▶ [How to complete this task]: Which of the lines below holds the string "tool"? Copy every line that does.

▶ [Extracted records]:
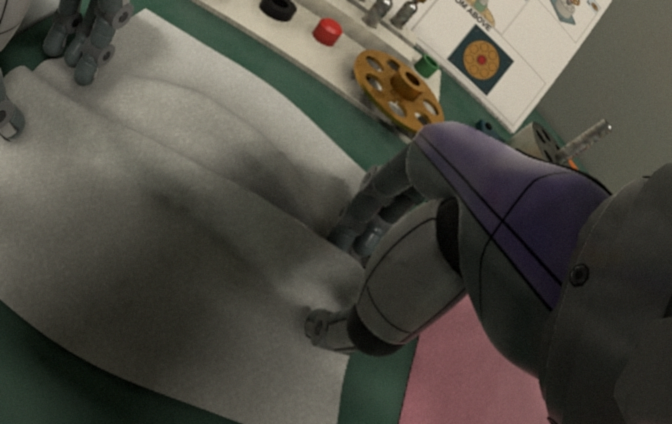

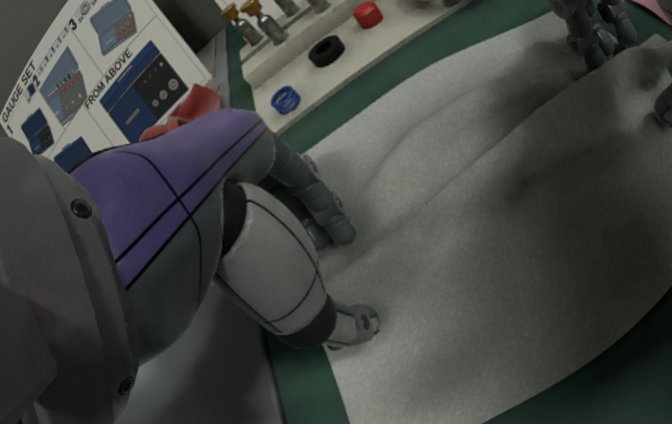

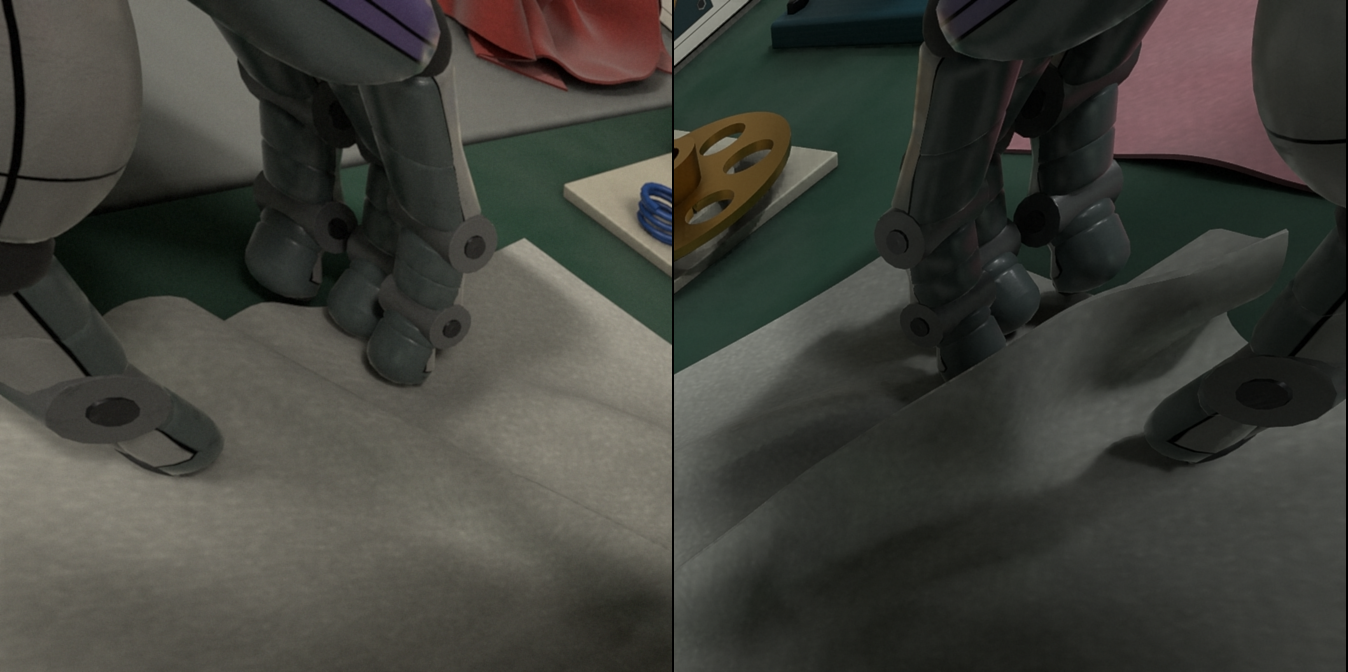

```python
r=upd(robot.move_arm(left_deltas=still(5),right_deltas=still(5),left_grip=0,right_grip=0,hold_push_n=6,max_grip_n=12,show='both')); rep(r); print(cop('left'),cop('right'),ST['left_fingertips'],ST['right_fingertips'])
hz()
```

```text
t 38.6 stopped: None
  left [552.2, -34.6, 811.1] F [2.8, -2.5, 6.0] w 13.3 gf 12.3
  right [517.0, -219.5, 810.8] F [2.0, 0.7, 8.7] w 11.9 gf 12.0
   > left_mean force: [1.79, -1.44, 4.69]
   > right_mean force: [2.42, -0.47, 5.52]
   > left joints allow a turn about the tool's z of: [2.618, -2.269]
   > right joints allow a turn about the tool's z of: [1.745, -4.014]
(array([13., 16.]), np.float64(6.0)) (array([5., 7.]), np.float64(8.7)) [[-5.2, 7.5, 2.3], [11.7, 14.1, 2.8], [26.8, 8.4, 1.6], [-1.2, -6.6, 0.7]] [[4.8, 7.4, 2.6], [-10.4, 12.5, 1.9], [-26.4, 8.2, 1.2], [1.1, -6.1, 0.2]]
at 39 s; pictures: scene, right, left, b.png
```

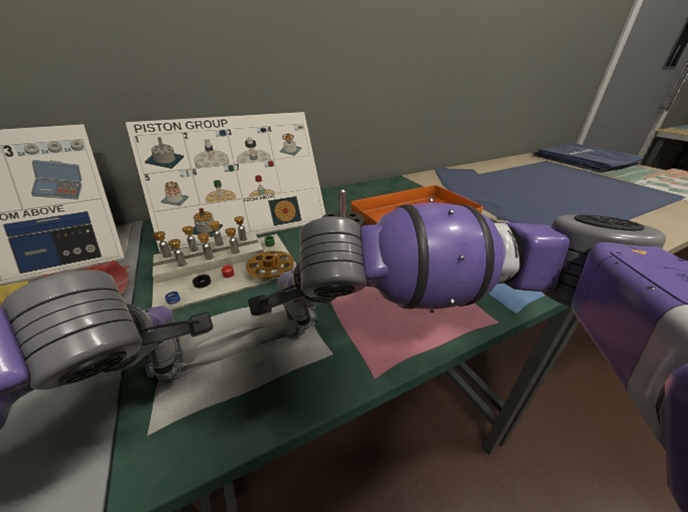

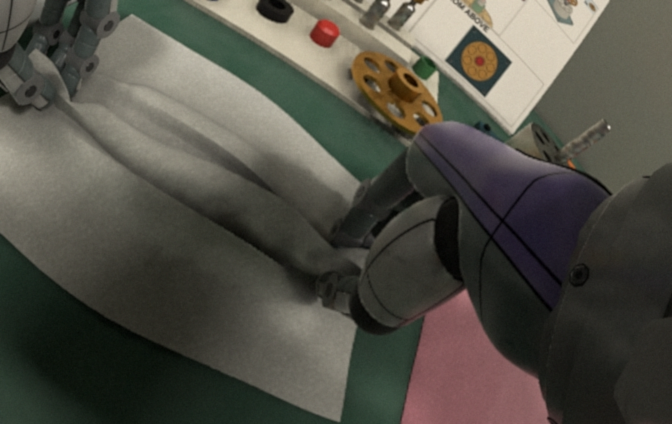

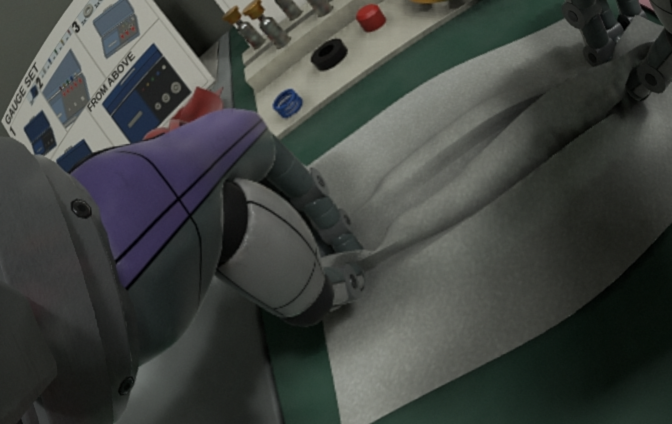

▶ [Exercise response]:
   > left joints allow a turn about the tool's z of: [2.618, -2.269]
   > right joints allow a turn about the tool's z of: [1.745, -4.014]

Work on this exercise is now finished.